Le président de la formation de jugement a dispensé le rapporteur public, sur sa proposition, de prononcer des conclusions à l'audience.
Les parties ont été régulièrement averties du jour de l'audience.
Le rapport de M. Paul-Louis Albertini, président de chambre, a été entendu au cours de l'audience publique.
Considérant ce qui suit :
1. Mme A..., ressortissante ivoirienne née le 11 décembre 1986, déclare être entrée sur le territoire français le 30 mai 2014. Mme A... a été mise en possession d'un premier titre de séjour en qualité d'étranger malade, dont elle a sollicité le renouvellement le 4 janvier 2017. Par un arrêté en date du 21 décembre 2018, le préfet de l'Eure a rejeté sa demande, l'a obligée à quitter le territoire français dans un délai de trente jours et a fixé le pays de destination. Mme A... relève appel du jugement du 16 mai 2019 par lequel le tribunal administratif de Rouen a rejeté sa demande tendant à l'annulation de cet arrêté.
Sur la décision de refus de renouvellement de titre de séjour :
2. Aux termes de l'article L. 313-11 du code de l'entrée et du séjour des étrangers et du droit d'asile : " Sauf si sa présence constitue une menace pour l'ordre public, la carte de séjour temporaire portant la mention "vie privée et familiale" est délivrée de plein droit : / (...) / 11° A l'étranger résidant habituellement en France, si son état de santé nécessite une prise en charge médicale dont le défaut pourrait avoir pour lui des conséquences d'une exceptionnelle gravité et si, eu égard à l'offre de soins et aux caractéristiques du système de santé dans le pays dont il est originaire, il ne pourrait pas y bénéficier effectivement d'un traitement approprié. La condition prévue à l'article L. 313-2 n'est pas exigée. La décision de délivrer la carte de séjour est prise par l'autorité administrative après avis d'un collège de médecins du service médical de l'Office français de l'immigration et de l'intégration, dans des conditions définies par décret en Conseil d'Etat (...) ".

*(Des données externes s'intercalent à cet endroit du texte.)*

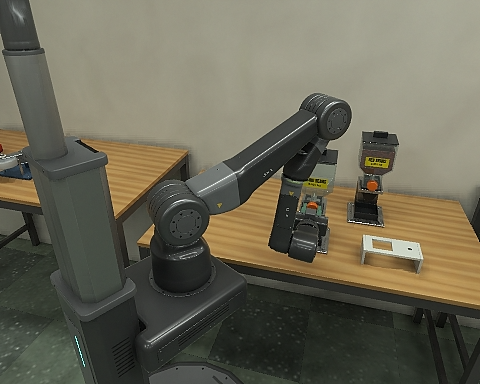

3. La décision de refus de séjour est notamment fondée sur l'avis rendu le 14 mars 2018 par le collège de médecins de l'Office français de l'immigration et de l'intégration, versé au dossier, qui a estimé que l'état de santé de Mme A... nécessite une prise en charge médicale dont le défaut ne devrait pas entrainer de conséquences d'une exceptionnelle gravité. Il ressort en outre de cet avis que l'état de santé de Mme A... peut lui permettre de voyager sans risque vers son pays d'origine. La requérante produit à l'appui de sa requête des documents décrivant le traitement qu'elle suit en France et un certificat médical de 2015, peu circonstancié, rédigé par une infirmière, indiquant succinctement que Mme A... est suivie par un médecin psychiatre. Ces pièces ne permettent pas d'établir que le défaut de prise en charge médicale de Mme A... serait de nature à l'exposer à des conséquences d'une exceptionnelle gravité. Dès lors, ces éléments ne sont pas de nature à remettre en cause l'appréciation portée par le préfet sur la situation de l'intéressée au vu notamment de l'avis du collège de médecins de l'Office français de l'immigration et de l'intégration. Par suite, la requérante n'est pas fondée à soutenir que la décision portant refus de renouvellement de titre de séjour est entachée d'une erreur manifeste d'appréciation et méconnaît les dispositions du 11° de l'article L. 313-11 du code de l'entrée et du séjour des étrangers et du droit d'asile. Pour les mêmes motifs, le moyen tiré de ce que l'arrêté en litige est entaché d'une erreur manifeste d'appréciation doit être écarté.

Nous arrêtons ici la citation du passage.